After rigorous evaluation, the SED team determined OLIVE’s accuracy was likely insufficient for mission applications and communicated such to the mission stakeholder/VISTA. As a result, the mission stakeholder was able to reinvest personnel resources, which had been invested in testing OLIVE on mission data, onto other mission priorities.

A Promising Way Forward

After the initial work to determine whether this research was more broadly valuable to analysts and performing evaluation of existing capabilities, our SED team turned its gaze toward the identification andevaluation of other potentially useful machine learning algorithms. We chose to focus first on transfer learning algorithms, specifically experimenting with varied sound embeddings and machine-learning algorithms on open-source, sound-labeled corpora. Not only did we vary the features and algorithms, but we also experimented with variations to the machine-learning parameters. To date we have evaluated openL3 and VGGish embeddings as features for both support vector machines (SVM) and multi layer perceptrons (MLP) using sweep metrics to compare results. The bar chart below shows the best results from the thousands of experiments we performed. The chart plots errors, hence lower numbers are better.

Chart: Each color represents a different algorithm-embedding combination and each group of bars represents a different sweep metric. (“EER” = equal error rate, “PFR@PFA” = the probability of false rejectwhen the probability of false alarm = 10%, “cllr” = calibrated log-likelihood ratio, and “mindcf” = the minimum decision cost function).

As one can see from the chart, using VGGish embeddings as features to a multi-layer perceptronprovides the lowest error in each of these four metrics. Notably, our research shows that the VGGIsh embeddings and other algorithms are (potentially) sufficiently accurate to identify sound event detection and thus aid mission analysts with content triage.

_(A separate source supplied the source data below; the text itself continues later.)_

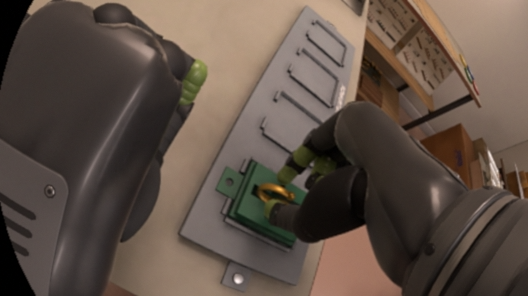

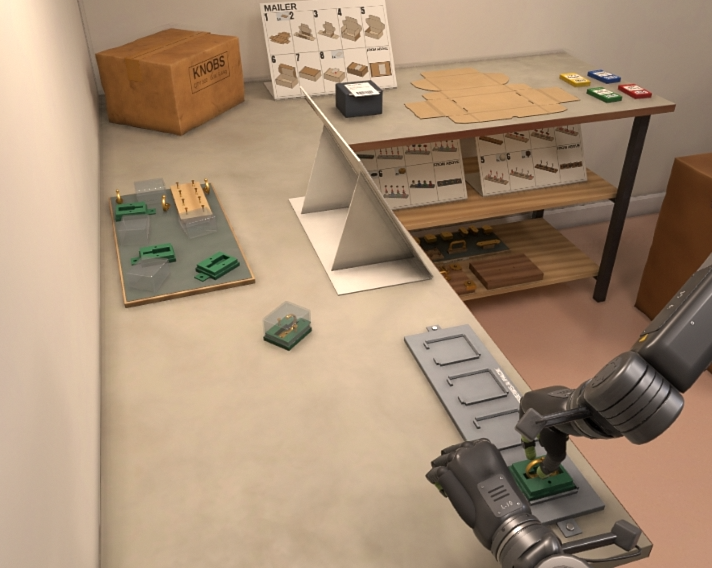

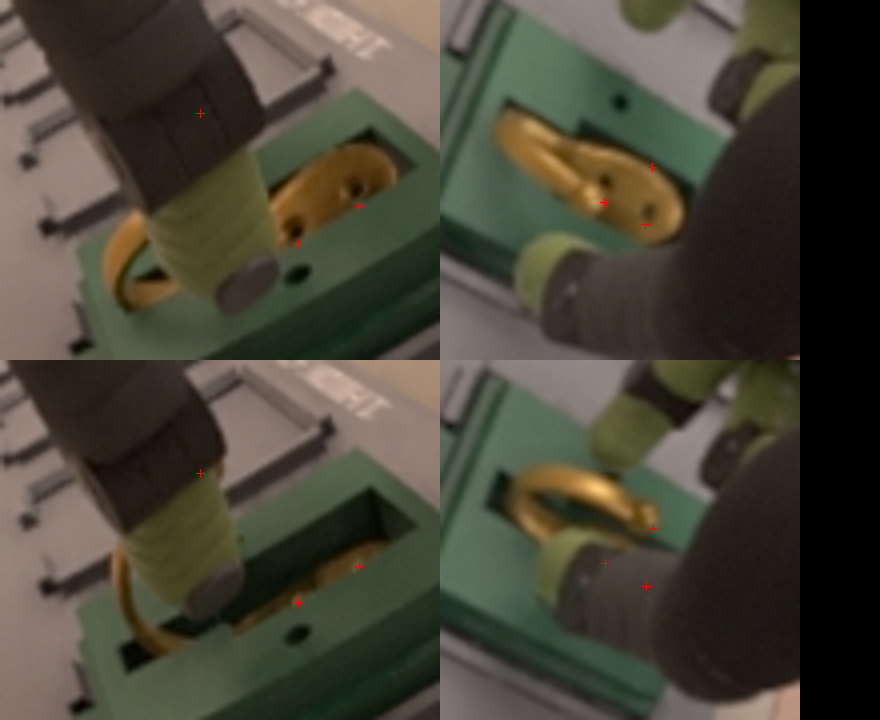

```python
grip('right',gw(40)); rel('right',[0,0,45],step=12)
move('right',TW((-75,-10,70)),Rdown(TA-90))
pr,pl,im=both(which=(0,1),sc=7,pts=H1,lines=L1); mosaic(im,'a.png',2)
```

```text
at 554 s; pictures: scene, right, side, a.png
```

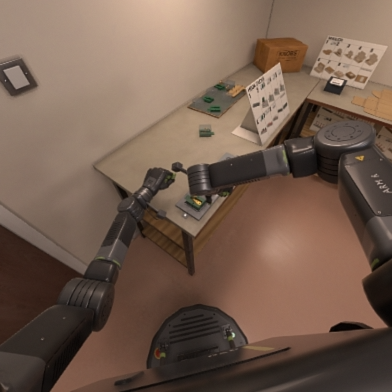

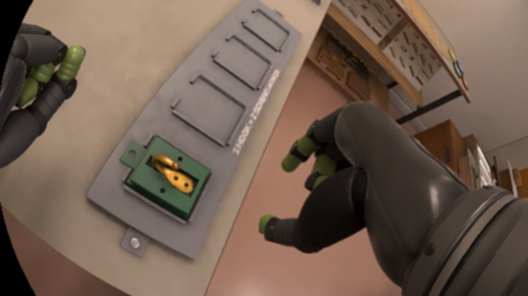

What’s On the Docket for 2023?

In the coming year our SED team plans to test the promising algorithms and embeddings mentioned above, against mission data. Crucially, we also plan to use language analyst input as a benchmark in determining the utility of said solutions. From there the team will have a better sense of how well said capabilities perform in an operational setting and can reorient as needed. We will also be working with students from North Carolina State University’s College of Design to create user interface prototypes showing how a capability leveraging this technology could be incorporated into language analyst tools. Ultimately, the team’s hope is to provide analysts with a corporate capability that provides something akin to the following: 1) A language analyst finds a non-speech sound of interest and tags that sound → 2) after a reasonable number of samples are collected, the system trains and applies a detection model to promote recordings containing that sound for further review by the analyst.